Segundo a agência local de gestão de desastres, as chuvas torrenciais têm fustigado o norte da ilha da Indonésia desde 31 de dezembro, transbordando rios e elevando o nível da água até três metros em áreas residenciais.

"Sofremos inundações pelo menos cinco a oito vezes por ano em Pirak Timur. Mas as inundações de hoje estão entre as piores", disse Muzakkir, um morador de 33 anos desta cidade na província nortenha de Ache, citado pelas agências internacionais.
As autoridades da província de Aceh declararam o estado de emergência após a intempérie, que destruiu também prédios públicos, infraestruturas e áreas agrícolas. Para a organização ambientalista Walhi, as inundações estão intimamente ligadas ao desmatamento de grandes áreas para plantações de óleo de palma.

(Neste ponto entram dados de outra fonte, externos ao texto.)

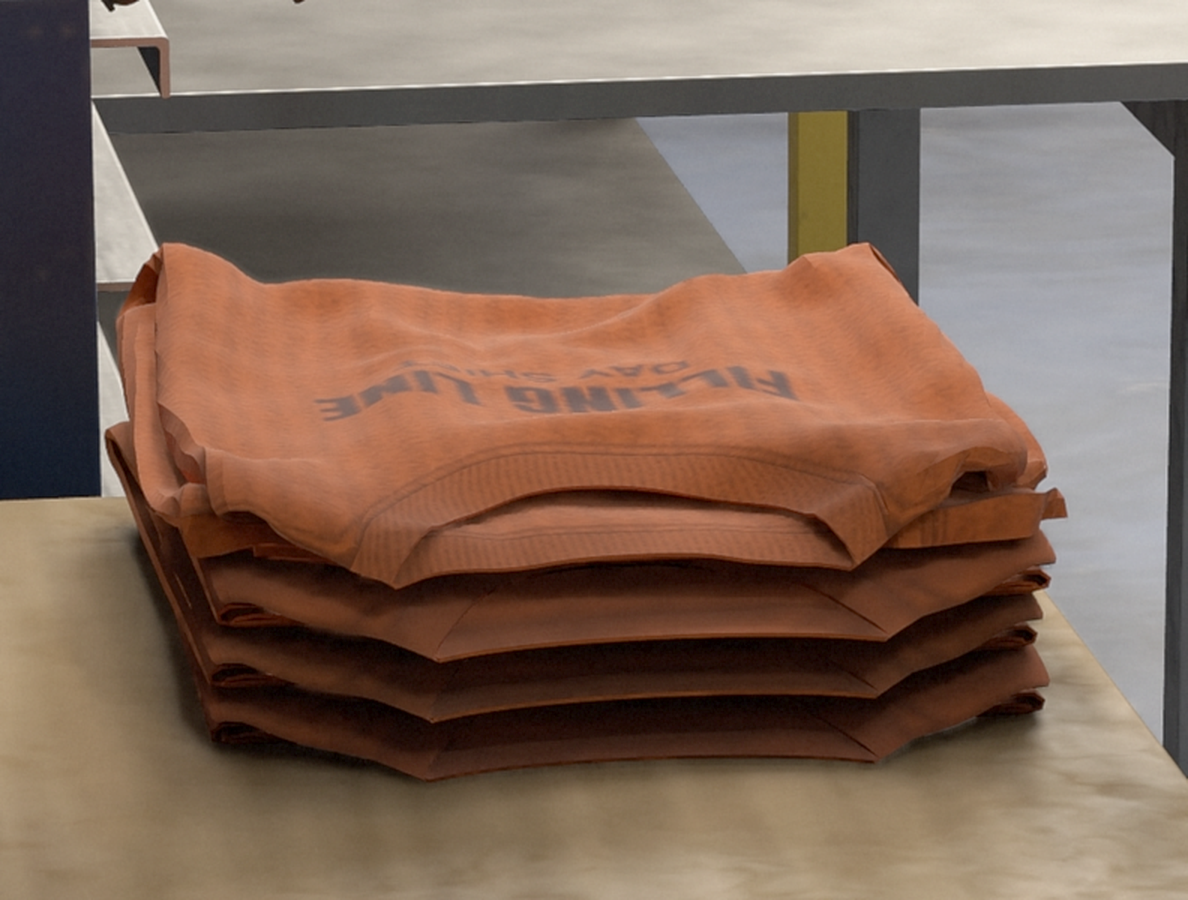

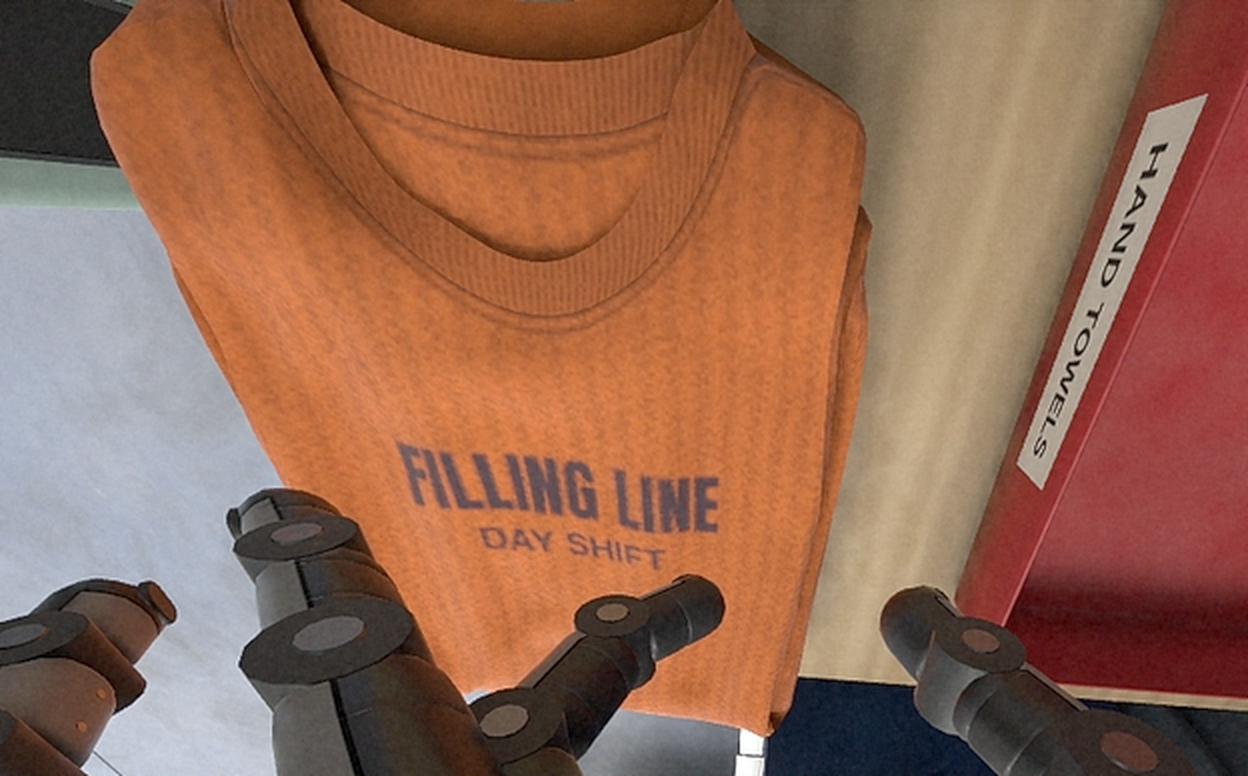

"Se destruirmos o meio ambiente a montante enquanto as autoridades se preocuparam apenas com o rio a jusante, isso não resolverá o problema" e as inundações continuarão todos os anos, observou o diretor executivo da Walhi em Aceh, Ahmad Shalihin, também citado pelas agências internacionais.

"À medida que as florestas estão a ser dizimadas, as zonas mais baixas sofrem um impacto maior" em caso de enchentes, afirmou Zulkifli, chefe da localidade de Meunasah Jok, no norte de Ache, que responsabiliza também a extração ilegal de madeira. A "vizinha" Malásia está também a tentar recuperar das grandes inundações que atingiram o país no mês passado, que provocaram cerca de 50 mortes.

Pelo menos 13 mil pessoas permanecem em abrigos após o processo de retirada massivo de cerca de 70 mil pessoas no final de 2021 em vários estados do sudeste asiático, incluindo o de Selangor, que circunda a capital da Malásia, Kuala Lumpur.
Deslizamentos de terra e inundações são comuns na Indonésia e na Malásia durante a estação das chuvas, desastres ambientais que são favorecidos pela desflorestação e pela falta de prevenção de riscos, de acordo com os ambientalistas.

Convém salientar que em abril de 2021, mais de 200 pessoas morreram nas ilhas do arquipélago oriental da Indonésia e em Timor-Leste, que foram devastadas pelo ciclone tropical Seroja.